Митя последние годы бывал в этом доме частым гостем, чувствовал себя свободно, запросто, даже когда мальчишки, увидев его, кричали: "Надькин жених идет!" Ему здесь все нравилось. Правилось, что по вечерам все обитатели дома выбираются во двор: женщины чинно сидят на длинной лавочке, мужчины возле забора, под старой ветлой стучат костяшками домино по столу, девочки без устали скачут через веревку, а мальчишки гоняют посреди двора мяч. Нравилось Мите и то, что квартиры тут с утра до позднего вечера не запираются, двери распахнуты настежь — входи, кто хочет. Его здесь все знали и относились к нему приветливо, с уважением.
— Ну, пойдем же дальше, глупый, — сказала Надя, высвобождаясь из его объятий.
Скоро лес начал редеть, появилось больше солнечного, уже не прерываемого тенями, света, стало теплее, ярче, и они вышли на луг, уже скошенный, с разворошенной, посеревшей в увядании, с сильным сенным запахом и нескончаемым звоном кузнечиков травой.

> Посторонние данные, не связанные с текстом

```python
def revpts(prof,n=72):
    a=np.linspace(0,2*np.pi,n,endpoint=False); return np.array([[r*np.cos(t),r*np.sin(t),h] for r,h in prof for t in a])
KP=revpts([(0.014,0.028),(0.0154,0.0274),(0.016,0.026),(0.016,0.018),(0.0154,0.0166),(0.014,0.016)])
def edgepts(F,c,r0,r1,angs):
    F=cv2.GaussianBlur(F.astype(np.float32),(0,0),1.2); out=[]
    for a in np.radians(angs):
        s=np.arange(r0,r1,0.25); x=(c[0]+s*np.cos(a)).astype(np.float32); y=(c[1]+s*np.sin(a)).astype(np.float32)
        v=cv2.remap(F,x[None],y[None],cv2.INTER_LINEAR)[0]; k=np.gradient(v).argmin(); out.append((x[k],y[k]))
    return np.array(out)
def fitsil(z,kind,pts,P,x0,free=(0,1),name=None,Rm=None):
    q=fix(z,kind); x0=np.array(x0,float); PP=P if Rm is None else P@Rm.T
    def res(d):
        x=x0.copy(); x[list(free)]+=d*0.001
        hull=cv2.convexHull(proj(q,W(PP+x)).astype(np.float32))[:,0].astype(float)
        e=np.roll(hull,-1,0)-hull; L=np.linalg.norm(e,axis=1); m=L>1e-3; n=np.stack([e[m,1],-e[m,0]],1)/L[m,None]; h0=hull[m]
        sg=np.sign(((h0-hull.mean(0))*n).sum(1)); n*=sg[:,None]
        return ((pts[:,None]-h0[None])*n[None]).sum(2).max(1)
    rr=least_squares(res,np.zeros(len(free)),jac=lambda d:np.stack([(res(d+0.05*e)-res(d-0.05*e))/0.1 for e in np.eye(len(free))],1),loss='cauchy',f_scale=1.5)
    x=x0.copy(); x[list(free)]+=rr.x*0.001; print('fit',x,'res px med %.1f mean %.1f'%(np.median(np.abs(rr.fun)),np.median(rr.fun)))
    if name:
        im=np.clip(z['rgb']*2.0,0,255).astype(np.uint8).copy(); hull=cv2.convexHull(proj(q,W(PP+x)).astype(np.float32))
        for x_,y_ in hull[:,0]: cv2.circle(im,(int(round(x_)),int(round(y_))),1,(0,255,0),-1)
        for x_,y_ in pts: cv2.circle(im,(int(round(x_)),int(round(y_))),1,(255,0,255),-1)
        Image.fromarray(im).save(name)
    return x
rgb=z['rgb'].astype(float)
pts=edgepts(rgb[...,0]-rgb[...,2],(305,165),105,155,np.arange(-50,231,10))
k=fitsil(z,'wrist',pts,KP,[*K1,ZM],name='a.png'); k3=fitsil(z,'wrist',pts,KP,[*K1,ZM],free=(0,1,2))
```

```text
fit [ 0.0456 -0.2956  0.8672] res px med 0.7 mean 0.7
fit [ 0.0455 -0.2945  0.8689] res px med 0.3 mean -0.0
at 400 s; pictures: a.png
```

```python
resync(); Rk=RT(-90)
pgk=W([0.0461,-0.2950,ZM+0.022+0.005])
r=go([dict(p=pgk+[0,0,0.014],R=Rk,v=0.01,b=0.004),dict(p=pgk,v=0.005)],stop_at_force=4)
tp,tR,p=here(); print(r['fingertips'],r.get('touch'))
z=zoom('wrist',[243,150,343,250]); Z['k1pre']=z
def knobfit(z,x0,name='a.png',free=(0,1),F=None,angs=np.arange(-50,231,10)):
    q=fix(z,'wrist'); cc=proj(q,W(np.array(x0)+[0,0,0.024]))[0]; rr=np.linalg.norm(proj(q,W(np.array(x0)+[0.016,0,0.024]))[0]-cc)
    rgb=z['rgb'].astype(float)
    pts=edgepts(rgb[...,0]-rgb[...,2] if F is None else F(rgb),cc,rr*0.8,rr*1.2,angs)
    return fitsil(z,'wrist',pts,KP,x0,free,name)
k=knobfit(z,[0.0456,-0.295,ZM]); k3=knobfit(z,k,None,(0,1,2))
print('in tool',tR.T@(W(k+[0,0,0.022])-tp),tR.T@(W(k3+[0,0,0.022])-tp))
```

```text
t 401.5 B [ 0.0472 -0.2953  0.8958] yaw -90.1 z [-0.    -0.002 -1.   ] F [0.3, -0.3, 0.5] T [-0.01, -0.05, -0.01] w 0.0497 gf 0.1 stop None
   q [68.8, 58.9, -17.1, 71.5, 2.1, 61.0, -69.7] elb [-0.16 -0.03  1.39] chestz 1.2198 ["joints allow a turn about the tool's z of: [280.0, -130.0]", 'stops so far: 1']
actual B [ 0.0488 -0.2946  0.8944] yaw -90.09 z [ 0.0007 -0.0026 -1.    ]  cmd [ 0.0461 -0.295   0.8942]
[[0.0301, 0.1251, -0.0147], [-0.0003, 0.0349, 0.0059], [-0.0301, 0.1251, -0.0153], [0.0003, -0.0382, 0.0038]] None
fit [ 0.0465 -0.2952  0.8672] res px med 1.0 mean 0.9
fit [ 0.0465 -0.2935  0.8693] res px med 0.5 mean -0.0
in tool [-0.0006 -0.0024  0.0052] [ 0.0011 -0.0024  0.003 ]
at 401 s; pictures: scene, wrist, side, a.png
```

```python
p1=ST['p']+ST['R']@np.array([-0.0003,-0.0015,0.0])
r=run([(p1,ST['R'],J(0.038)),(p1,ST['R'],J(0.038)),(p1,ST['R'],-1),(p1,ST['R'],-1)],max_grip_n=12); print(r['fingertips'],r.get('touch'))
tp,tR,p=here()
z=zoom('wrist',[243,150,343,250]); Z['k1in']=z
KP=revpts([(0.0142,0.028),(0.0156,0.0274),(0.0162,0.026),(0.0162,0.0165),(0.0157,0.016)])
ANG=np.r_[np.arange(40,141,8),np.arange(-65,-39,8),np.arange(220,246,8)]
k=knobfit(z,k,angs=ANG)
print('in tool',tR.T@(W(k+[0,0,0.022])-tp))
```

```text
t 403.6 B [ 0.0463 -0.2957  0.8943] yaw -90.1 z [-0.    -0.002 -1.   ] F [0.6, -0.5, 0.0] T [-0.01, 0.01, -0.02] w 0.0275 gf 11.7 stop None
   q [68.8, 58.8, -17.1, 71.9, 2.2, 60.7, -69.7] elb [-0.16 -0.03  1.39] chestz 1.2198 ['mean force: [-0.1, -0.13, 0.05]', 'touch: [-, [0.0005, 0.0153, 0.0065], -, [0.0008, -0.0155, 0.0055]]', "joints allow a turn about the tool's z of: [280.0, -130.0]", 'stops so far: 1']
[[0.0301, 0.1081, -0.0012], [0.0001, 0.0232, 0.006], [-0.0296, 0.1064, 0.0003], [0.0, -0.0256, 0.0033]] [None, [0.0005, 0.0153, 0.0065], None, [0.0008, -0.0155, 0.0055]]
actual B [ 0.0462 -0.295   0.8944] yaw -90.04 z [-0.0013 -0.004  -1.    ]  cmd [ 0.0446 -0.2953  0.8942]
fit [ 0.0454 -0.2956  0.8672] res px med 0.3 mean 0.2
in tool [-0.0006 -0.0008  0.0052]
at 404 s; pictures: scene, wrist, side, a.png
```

На той стороне луга снова зачинался лес, где среди деревьев снежно белели стены и колонны загородного музея.
На всех музейных дверях висели амбарные замки; здесь был выходной день. Но они нисколько не расстроились, что приехали так неудачно, и стали бродить по широким, пустынным, почти укрытым от солнца кронами старых лип аллеям, где меж деревьев то тут, то там стояли на пьедесталах, задумавшись, мраморные скульптуры, большей частью безрукие.
Заглянули в пыльные, забранные частой толстой решеткой оконца старенькой церквушки, стены которой расписаны Васнецовым, посмотрели в окошко итальянского домика, который, к удивлению, оказался совершенно пуст, даже гнилой табуретки не было.